Rebecca drove home in tears, shattered. The next day, the wife phoned. “As she was talking, I was barely listening, but I was suddenly aware of what I can only describe as Christ’s presence. It was tangible. I felt as if he was literally putting his arms around me, and making a barrier between her voice and my being.
“To the day I die, I will never forget that moment. My instant thought about it was not that Christ was condoning my relationship with Nicholas, or forbidding my relationship with Nicholas, but just that he was with me. Simply that.
"In my circumstances, Christ was with me. There was no judgement, just his presence. He was holding me.”
THE relationship with Nick ended six months after Jack’s death, “quietly, gently”. She is not ashamed of what happened, she says, although she is committed to fidelity. She believes that she and Nick — who had a profoundly disabled child — gave each other “a window in the darkness, a moment of light”. She has had no further contact with him.
It took her five years to write the book, and she finished it six years ago, never expecting it to be published. It was rejected by agents. “But I thought I’d give it one more go,” she says.
She wrote it for two reasons. “I wanted people who had been in the same position to have a voice. I talked to other women who had taken the same route, and no one understands.
"Secondly, I felt I’d learned so much, spiritually. My theology had changed. Everything had changed about my understanding and my relationship with the divine. And I could only write that story against the backdrop of what had happened.”
IT IS, then, a book as much about one woman’s spiritual journey as it is about the experience of Jack’s illness and her affair. After his death, she spent ten years in a spiritual wilderness, mourning the loss of her faith.
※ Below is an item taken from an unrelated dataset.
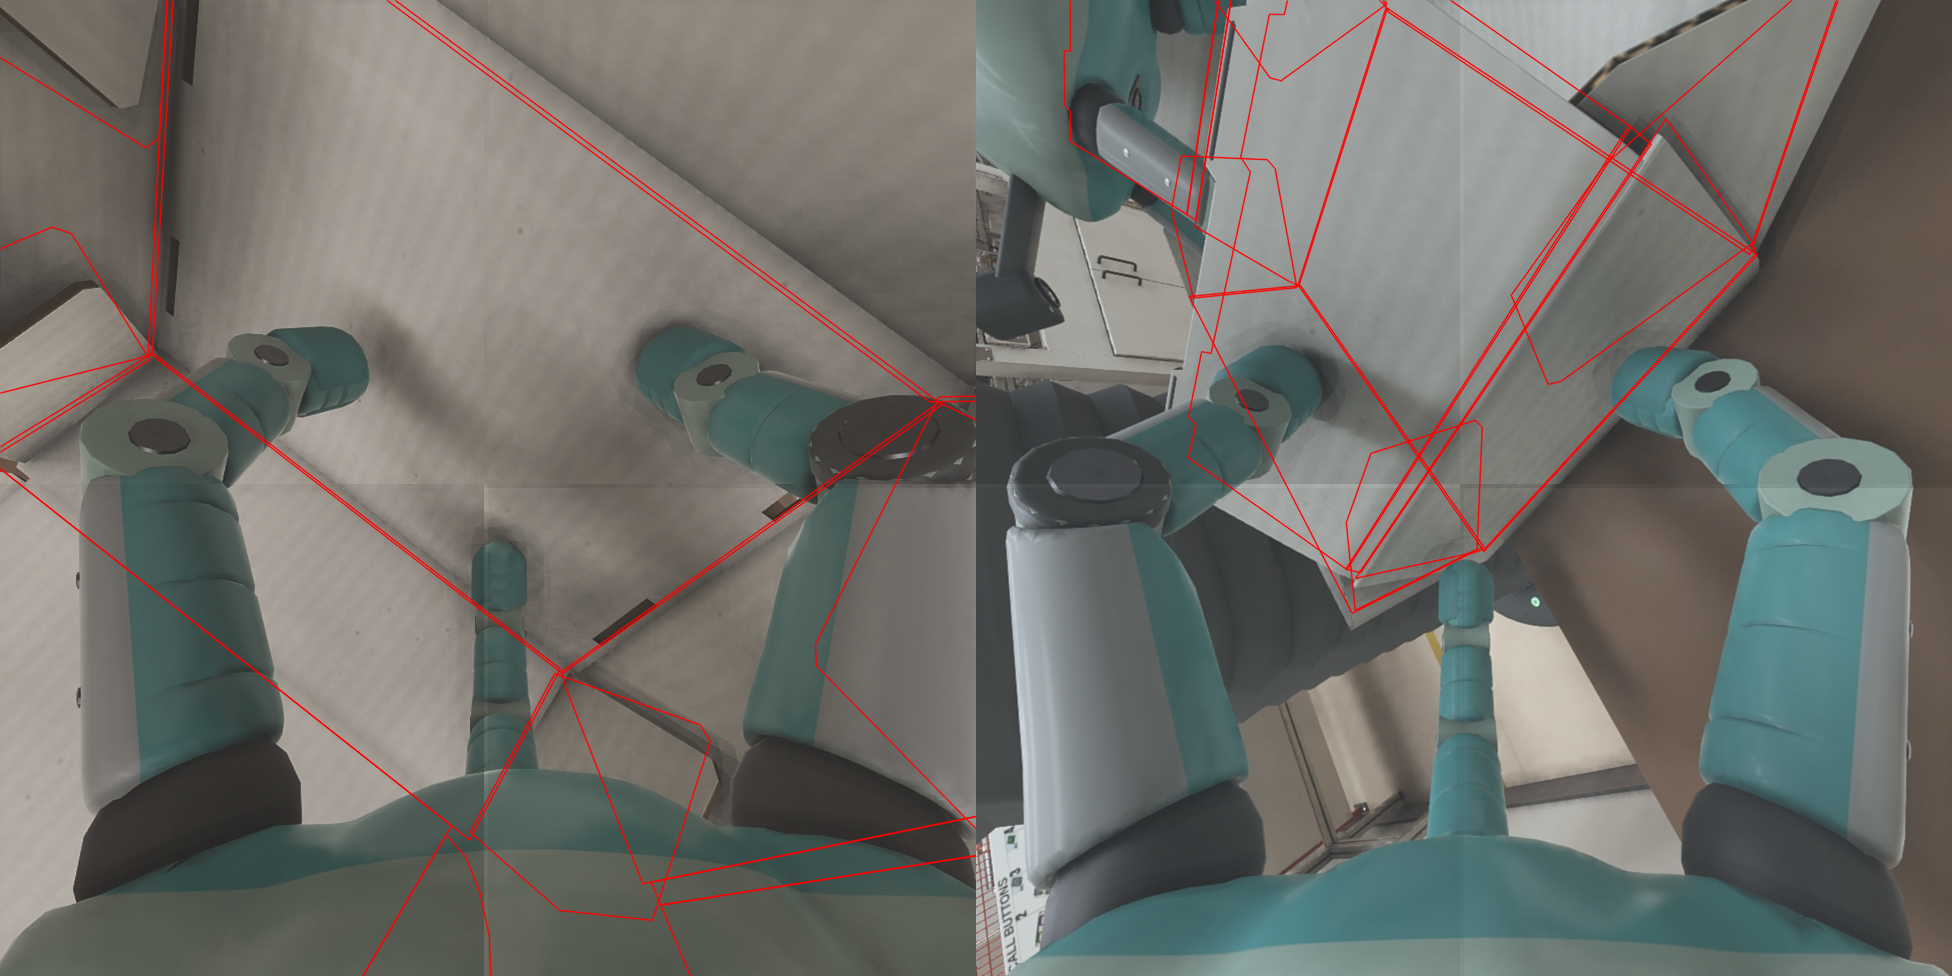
“There is no doubt that while the presence of the suffering Christ became increasingly real to me as our own suffering deepened, my concept of God grew darker and dimmer,” she writes. “So it slowly dawned on me that what I had lost was not my belief in a spiritual reality, but my belief in the theology we had been brought up with.
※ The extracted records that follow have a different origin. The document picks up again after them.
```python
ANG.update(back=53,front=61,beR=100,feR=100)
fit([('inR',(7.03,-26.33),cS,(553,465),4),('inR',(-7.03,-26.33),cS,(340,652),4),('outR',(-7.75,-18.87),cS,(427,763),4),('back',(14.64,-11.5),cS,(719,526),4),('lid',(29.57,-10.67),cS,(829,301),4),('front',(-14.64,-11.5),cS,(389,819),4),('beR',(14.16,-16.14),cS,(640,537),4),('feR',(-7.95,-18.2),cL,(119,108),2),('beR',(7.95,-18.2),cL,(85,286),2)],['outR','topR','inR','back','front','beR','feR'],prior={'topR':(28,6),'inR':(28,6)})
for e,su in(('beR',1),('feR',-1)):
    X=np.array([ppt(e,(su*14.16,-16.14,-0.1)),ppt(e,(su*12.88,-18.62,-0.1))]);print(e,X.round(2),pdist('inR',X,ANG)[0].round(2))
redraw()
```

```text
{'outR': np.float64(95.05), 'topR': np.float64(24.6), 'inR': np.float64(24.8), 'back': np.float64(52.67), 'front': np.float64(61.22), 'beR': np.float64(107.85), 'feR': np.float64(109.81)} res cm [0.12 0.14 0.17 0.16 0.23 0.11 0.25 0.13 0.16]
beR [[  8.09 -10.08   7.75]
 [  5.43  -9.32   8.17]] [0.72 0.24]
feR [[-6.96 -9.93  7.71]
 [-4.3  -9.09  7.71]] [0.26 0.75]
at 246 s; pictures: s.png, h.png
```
“What I had to face was not that there was no God, but that the concept of God I had previously held, and my understanding of how God interacted with the world and with humankind, had been a distortion. I realised I had to unlearn everything and start all over again.”
Over time — “a long and lonely process of shedding [her] skin” — she found her way to a new spirituality, taking great comfort in the work of writers such as Richard Rohr and Marcus Borg. “I realised that what I struggle with, other people had, too. I was not being subversive – it was part of a new way of looking at things.”
Ten years ago, she married a musician, Robin, “and he’s wonderful”. She has lost sleep over the book, but feels that it has given her a voice to discuss the spiritual issues she feels so passionately about.
These days, she is a Quaker. “It’s that whole business of wanting to worship without words. When I joined the Quakers, I felt I’d come home.”
Sarah Meyrick is Director of Communications for the diocese of Oxford.
One Yellow Door: a memoir of love and loss, faith and infidelity by Rebecca de Saintonge is published by DLT at £8.99 (CT Bookshop £8.09).
Since this interview was conducted, family members of the man named here as "Jack" have contacted the Editor independently to express their unhappiness about the book. They say that they were not consulted nor shown a copy of the text; also, that the author, by using her own name, has not sufficiently protected the identity of their father. One has written: "We would have wished this sorry tale had remained a private, family matter."